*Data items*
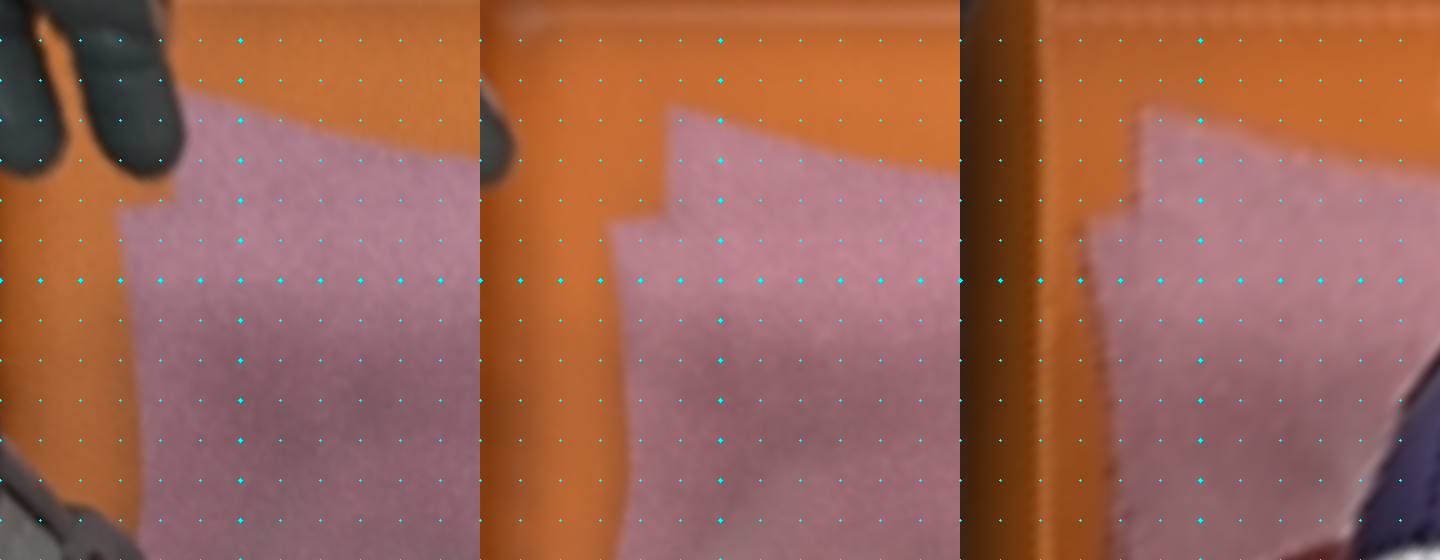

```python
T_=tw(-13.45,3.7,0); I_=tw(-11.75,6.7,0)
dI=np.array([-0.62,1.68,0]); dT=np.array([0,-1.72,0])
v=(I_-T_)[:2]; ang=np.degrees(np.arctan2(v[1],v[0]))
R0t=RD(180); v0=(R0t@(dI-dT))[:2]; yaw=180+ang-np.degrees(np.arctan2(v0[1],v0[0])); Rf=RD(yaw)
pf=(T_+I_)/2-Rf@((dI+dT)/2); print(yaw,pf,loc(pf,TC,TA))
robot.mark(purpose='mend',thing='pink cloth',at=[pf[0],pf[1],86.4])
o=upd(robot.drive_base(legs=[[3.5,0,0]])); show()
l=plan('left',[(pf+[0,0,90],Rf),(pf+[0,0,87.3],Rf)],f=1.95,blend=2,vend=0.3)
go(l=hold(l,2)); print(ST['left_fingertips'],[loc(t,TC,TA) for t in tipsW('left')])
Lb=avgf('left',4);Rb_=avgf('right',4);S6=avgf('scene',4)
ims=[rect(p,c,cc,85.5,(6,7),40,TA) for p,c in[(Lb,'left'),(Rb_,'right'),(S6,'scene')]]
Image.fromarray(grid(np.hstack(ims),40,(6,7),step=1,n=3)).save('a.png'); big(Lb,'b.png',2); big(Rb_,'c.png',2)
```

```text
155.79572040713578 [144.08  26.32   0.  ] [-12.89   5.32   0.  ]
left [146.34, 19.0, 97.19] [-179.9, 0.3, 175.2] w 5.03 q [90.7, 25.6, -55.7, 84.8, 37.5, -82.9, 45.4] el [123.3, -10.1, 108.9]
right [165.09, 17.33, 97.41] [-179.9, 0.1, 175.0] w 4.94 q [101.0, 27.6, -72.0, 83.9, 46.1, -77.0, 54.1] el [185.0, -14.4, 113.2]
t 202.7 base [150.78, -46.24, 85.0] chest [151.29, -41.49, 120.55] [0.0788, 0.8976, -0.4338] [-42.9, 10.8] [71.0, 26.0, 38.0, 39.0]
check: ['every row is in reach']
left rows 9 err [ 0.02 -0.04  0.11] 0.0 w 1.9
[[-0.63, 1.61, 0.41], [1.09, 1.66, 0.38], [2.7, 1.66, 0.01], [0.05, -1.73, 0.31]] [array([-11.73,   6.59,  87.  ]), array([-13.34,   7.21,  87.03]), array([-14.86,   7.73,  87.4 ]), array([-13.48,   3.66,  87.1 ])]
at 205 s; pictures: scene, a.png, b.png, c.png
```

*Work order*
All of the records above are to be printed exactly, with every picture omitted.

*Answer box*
```python
T_=tw(-13.45,3.7,0); I_=tw(-11.75,6.7,0)
dI=np.array([-0.62,1.68,0]); dT=np.array([0,-1.72,0])
v=(I_-T_)[:2]; ang=np.degrees(np.arctan2(v[1],v[0]))
R0t=RD(180); v0=(R0t@(dI-dT))[:2]; yaw=180+ang-np.degrees(np.arctan2(v0[1],v0[0])); Rf=RD(yaw)
pf=(T_+I_)/2-Rf@((dI+dT)/2); print(yaw,pf,loc(pf,TC,TA))
robot.mark(purpose='mend',thing='pink cloth',at=[pf[0],pf[1],86.4])
o=upd(robot.drive_base(legs=[[3.5,0,0]])); show()
l=plan('left',[(pf+[0,0,90],Rf),(pf+[0,0,87.3],Rf)],f=1.95,blend=2,vend=0.3)
go(l=hold(l,2)); print(ST['left_fingertips'],[loc(t,TC,TA) for t in tipsW('left')])
Lb=avgf('left',4);Rb_=avgf('right',4);S6=avgf('scene',4)
ims=[rect(p,c,cc,85.5,(6,7),40,TA) for p,c in[(Lb,'left'),(Rb_,'right'),(S6,'scene')]]
Image.fromarray(grid(np.hstack(ims),40,(6,7),step=1,n=3)).save('a.png'); big(Lb,'b.png',2); big(Rb_,'c.png',2)
```

```text
155.79572040713578 [144.08  26.32   0.  ] [-12.89   5.32   0.  ]
left [146.34, 19.0, 97.19] [-179.9, 0.3, 175.2] w 5.03 q [90.7, 25.6, -55.7, 84.8, 37.5, -82.9, 45.4] el [123.3, -10.1, 108.9]
right [165.09, 17.33, 97.41] [-179.9, 0.1, 175.0] w 4.94 q [101.0, 27.6, -72.0, 83.9, 46.1, -77.0, 54.1] el [185.0, -14.4, 113.2]
t 202.7 base [150.78, -46.24, 85.0] chest [151.29, -41.49, 120.55] [0.0788, 0.8976, -0.4338] [-42.9, 10.8] [71.0, 26.0, 38.0, 39.0]
check: ['every row is in reach']
left rows 9 err [ 0.02 -0.04  0.11] 0.0 w 1.9
[[-0.63, 1.61, 0.41], [1.09, 1.66, 0.38], [2.7, 1.66, 0.01], [0.05, -1.73, 0.31]] [array([-11.73,   6.59,  87.  ]), array([-13.34,   7.21,  87.03]), array([-14.86,   7.73,  87.4 ]), array([-13.48,   3.66,  87.1 ])]
at 205 s; pictures: scene, a.png, b.png, c.png
```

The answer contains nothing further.